Stories in which creation was no longer sacred, enchanted, animate, subjective.

Return

In an age of climate chaos and heart breaking extinction, it is here, to the forest, that we must return.

Not only as skiers, hikers, campers, birders, hunters, and foresters, but as devotees.

Because it is here that we see the universe in microcosm, where we get our bearings.

It is here that creation awes.

It is here that we experience the divine.

It is here that we can bring our questions.

It is here that we can dwell in mystical solitude.

It is here that we are now—The global forest.

Call

To return to the forest, we must become familiar with it.

I invite you to go to a mountain grove or a city park and take off your shoes.

When you are comfortable and alone, close your eyes.

Begin by focusing on feeling—as a tree might—the sun, the wind, the earth beneath your toes and on your skin.

If you wish, stretch your arms up and out like branches seeking the light.

Imagine drinking in the caramel rays of the sun as nourishment.

Focus on your breath by letting the air pass through your nostrils and fill the arboreal-patterned branches in your lungs.

Feel your lungs slowly fill with oxygen.

Feel them slowly empty as your body expels carbon dioxide.

Focus on the entire process of breathing and how each moment changes.

In and out.

As you breathe in, imagine that the oxygen, conceived in the leaves of trees, is gently birthed from the leaf’s stomata, wafting through space, and entering your lungs.

As you breathe out, imagine that the CO2, re-born in your lungs, is gently wafting through the air and entering the receptive stomata of the leaves.

In and out.

The air becomes us, becomes them.

It is a sacrament; we take it upon us, into us, and they upon themselves.

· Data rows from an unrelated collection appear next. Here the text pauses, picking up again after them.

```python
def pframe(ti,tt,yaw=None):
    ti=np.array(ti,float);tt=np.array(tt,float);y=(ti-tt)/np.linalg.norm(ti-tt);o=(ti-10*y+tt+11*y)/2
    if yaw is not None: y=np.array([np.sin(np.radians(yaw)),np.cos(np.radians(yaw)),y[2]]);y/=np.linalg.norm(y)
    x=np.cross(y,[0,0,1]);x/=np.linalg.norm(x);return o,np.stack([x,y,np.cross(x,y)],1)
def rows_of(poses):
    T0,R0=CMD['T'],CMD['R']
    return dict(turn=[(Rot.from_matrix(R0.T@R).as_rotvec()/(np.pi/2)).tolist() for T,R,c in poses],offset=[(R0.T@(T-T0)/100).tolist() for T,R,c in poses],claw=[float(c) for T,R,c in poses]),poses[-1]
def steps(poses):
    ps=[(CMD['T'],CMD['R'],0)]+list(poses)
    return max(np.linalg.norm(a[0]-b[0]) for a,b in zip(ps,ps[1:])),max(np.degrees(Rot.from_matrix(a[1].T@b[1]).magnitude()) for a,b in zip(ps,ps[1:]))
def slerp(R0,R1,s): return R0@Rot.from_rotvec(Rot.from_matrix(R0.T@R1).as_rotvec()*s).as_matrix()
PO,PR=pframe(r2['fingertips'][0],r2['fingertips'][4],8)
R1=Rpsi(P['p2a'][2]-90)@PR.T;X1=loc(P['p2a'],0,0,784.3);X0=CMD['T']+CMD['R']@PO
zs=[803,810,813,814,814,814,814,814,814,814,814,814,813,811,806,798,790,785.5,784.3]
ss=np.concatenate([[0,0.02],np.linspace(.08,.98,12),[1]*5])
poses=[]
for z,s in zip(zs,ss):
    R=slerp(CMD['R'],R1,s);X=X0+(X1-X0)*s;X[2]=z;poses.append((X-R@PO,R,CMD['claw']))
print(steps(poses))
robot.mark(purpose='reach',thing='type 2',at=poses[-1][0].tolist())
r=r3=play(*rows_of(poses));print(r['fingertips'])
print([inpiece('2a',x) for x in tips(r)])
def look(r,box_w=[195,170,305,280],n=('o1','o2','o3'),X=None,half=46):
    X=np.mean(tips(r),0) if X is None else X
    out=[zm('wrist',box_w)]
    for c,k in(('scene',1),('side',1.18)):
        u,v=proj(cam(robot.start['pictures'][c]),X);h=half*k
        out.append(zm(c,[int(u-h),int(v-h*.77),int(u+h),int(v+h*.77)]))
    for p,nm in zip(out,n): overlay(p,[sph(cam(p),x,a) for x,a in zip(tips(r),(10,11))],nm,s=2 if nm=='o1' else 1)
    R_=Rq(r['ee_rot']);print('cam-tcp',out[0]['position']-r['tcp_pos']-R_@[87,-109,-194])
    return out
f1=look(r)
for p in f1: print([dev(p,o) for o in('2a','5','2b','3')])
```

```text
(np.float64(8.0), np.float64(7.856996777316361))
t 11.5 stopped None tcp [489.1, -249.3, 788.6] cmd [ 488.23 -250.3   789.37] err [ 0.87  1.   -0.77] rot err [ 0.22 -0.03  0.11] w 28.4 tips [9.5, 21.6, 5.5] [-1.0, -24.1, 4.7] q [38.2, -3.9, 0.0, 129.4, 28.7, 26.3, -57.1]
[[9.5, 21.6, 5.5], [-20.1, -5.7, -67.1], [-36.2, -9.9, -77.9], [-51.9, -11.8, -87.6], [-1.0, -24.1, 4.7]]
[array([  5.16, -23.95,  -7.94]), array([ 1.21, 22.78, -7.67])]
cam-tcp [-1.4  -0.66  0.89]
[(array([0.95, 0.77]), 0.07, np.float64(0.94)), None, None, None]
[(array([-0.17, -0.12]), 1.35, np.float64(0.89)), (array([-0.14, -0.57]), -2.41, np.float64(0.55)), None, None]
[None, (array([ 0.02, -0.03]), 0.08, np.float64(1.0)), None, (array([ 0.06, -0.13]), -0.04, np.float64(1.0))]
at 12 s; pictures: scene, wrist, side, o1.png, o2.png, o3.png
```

As we breathe in, the trees breathe out.

As the trees breathe out, we breathe in.

We are their lungs and they are ours.

In and out.

This is not a supernatural idea; it is an ecological reality.

May we dwell in this reality!

The mystic monk and (one time monastery forester) Thomas Merton said:

We are already one. But we imagine that we are not. And what we have to recover is our original unity. What we have to be is what we are.

What we are is not all that different from trees.

And so I offer you this prayer for your walks and sits among the trees.

Forest, Trees. May we sustain you as you sustain us.